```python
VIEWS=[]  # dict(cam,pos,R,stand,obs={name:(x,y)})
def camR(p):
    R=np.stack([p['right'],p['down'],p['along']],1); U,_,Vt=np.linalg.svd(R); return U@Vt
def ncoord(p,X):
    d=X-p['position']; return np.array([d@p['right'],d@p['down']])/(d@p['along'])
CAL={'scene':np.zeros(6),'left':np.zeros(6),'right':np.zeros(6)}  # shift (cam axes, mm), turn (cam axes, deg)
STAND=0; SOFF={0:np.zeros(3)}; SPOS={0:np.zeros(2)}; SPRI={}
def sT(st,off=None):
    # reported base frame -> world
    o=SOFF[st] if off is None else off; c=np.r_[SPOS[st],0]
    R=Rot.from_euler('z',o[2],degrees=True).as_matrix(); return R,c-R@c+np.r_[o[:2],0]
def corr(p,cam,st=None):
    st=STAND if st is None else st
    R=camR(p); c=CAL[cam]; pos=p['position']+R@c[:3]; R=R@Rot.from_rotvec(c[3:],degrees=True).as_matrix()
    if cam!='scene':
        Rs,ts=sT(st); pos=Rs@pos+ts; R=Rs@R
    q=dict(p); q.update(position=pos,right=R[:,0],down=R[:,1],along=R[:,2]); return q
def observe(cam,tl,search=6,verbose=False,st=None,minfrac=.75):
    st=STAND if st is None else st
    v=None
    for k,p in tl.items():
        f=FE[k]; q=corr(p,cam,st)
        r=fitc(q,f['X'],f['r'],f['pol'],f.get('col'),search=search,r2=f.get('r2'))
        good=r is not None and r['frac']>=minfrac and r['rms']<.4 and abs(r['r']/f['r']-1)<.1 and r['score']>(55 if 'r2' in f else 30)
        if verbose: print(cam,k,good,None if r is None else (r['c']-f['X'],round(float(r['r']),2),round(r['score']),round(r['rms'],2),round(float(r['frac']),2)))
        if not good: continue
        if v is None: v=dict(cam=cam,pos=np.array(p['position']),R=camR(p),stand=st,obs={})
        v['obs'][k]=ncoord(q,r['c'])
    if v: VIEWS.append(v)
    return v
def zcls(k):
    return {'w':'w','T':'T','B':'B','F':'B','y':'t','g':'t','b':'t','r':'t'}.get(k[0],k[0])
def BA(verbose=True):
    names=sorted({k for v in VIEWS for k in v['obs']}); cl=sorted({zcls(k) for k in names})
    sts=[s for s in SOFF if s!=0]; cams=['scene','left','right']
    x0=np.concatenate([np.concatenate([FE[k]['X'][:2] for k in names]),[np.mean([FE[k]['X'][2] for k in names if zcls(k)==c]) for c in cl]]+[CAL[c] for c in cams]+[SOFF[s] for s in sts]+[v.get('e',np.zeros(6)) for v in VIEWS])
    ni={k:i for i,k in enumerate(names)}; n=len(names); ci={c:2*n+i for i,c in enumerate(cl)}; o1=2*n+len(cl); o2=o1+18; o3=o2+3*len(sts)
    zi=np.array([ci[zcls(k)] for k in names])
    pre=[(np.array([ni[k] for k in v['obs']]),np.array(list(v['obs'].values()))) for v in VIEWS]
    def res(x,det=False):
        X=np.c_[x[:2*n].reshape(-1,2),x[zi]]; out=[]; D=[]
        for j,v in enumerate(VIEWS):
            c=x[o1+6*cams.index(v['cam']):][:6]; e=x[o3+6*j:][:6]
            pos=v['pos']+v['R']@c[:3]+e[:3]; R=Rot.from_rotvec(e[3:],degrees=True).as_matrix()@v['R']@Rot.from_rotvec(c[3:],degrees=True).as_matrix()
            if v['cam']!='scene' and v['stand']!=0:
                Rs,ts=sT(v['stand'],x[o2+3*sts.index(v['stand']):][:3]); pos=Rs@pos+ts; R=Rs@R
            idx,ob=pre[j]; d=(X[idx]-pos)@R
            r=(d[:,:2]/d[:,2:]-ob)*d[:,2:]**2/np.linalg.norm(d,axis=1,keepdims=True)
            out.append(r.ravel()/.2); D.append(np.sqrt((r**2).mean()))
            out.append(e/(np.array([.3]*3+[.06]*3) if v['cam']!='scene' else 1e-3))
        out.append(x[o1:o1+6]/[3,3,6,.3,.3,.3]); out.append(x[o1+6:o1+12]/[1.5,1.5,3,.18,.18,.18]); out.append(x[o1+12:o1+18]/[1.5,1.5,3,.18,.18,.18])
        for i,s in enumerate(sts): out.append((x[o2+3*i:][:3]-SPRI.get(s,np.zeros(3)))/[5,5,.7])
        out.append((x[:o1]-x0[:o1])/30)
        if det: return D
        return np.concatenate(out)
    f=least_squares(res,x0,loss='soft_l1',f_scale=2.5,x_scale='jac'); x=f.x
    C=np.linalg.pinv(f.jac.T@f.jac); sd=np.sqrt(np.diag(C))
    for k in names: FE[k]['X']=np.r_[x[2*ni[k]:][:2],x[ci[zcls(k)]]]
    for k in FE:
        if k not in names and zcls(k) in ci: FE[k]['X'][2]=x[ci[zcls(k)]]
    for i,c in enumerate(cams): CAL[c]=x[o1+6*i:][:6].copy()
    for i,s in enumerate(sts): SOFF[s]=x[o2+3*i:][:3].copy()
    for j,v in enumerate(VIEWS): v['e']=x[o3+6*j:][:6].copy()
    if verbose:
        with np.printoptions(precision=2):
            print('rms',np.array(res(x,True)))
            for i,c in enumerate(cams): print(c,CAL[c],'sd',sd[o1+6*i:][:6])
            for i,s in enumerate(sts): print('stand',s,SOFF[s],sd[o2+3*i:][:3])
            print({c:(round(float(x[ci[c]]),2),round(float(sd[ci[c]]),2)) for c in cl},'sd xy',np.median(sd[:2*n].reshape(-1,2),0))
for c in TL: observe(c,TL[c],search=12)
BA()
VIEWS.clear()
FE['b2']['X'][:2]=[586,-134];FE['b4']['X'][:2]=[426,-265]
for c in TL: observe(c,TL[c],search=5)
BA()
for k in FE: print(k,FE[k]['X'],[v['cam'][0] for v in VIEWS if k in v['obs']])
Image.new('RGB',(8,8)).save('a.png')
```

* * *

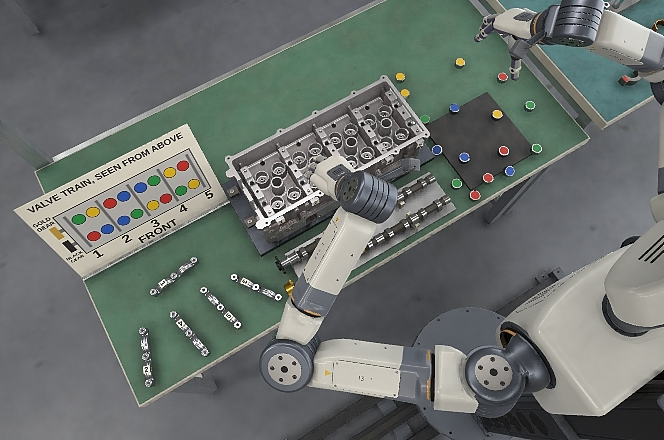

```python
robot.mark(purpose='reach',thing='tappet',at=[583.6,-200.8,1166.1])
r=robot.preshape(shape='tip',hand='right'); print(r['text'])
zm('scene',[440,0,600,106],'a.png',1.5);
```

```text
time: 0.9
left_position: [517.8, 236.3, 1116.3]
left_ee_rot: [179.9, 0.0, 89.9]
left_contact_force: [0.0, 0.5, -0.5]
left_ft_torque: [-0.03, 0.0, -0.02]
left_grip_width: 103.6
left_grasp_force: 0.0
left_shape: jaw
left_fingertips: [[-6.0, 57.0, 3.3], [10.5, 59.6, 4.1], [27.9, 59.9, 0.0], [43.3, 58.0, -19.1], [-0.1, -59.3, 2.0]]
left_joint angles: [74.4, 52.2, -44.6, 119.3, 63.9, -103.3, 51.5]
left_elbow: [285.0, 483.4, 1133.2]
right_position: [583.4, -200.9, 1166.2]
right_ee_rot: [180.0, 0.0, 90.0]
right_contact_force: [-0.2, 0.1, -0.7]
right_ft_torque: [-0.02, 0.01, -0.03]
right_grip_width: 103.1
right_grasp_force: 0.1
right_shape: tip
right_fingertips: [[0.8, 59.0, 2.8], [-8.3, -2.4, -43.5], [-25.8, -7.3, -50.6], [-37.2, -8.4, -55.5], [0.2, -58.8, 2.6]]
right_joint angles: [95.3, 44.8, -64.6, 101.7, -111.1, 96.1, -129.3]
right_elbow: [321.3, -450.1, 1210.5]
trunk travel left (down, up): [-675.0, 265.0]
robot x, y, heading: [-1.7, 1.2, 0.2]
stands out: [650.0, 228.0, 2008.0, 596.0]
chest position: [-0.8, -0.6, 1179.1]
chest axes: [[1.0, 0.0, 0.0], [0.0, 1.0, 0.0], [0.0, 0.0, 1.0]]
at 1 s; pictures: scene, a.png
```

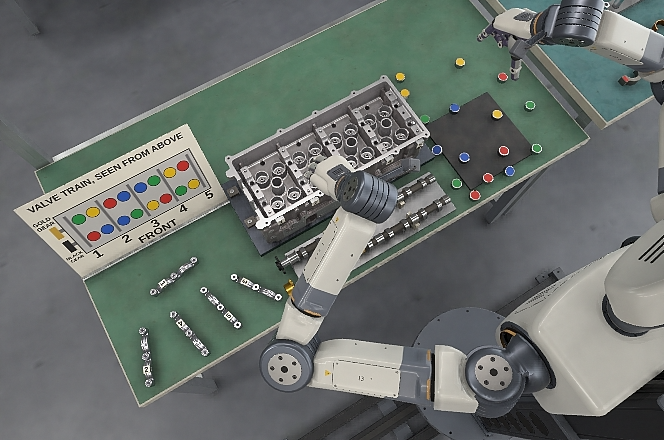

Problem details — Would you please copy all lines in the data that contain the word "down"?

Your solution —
    R=np.stack([p['right'],p['down'],p['along']],1); U,_,Vt=np.linalg.svd(R); return U@Vt
    d=X-p['position']; return np.array([d@p['right'],d@p['down']])/(d@p['along'])
    q=dict(p); q.update(position=pos,right=R[:,0],down=R[:,1],along=R[:,2]); return q
trunk travel left (down, up): [-675.0, 265.0]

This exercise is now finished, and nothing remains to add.